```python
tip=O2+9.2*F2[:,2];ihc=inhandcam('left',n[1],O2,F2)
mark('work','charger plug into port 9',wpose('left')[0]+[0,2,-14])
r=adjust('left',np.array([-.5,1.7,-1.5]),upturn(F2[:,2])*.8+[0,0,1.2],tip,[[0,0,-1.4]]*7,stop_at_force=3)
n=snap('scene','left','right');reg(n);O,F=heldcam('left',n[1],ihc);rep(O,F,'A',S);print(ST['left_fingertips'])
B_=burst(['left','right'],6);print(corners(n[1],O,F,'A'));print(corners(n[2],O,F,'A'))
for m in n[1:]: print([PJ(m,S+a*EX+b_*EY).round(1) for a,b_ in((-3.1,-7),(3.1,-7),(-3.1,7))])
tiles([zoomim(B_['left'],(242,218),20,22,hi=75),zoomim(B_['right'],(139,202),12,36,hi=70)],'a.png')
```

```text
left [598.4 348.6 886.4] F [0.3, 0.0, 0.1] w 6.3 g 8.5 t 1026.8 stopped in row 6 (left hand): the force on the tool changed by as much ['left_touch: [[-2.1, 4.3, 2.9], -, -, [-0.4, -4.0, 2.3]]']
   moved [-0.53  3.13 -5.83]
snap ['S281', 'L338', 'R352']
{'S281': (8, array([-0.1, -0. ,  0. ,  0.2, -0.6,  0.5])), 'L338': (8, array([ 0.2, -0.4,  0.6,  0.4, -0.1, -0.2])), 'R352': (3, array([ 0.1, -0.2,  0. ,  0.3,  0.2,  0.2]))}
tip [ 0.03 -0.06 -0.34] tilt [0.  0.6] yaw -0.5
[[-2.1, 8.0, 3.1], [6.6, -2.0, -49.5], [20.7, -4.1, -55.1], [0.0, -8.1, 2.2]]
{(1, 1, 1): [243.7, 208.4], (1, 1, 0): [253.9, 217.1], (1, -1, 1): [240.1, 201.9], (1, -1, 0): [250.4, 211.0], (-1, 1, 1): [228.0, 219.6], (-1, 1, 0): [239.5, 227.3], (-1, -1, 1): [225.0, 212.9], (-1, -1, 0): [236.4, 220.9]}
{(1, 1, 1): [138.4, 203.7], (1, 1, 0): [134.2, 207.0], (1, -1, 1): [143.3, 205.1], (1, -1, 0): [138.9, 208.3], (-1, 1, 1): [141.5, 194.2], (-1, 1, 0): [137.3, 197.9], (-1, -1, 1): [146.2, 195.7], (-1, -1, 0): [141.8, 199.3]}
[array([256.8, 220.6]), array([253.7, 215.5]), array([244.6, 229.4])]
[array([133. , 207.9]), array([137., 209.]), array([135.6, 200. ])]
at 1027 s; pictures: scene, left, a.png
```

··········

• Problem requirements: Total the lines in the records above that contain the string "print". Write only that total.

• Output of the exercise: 3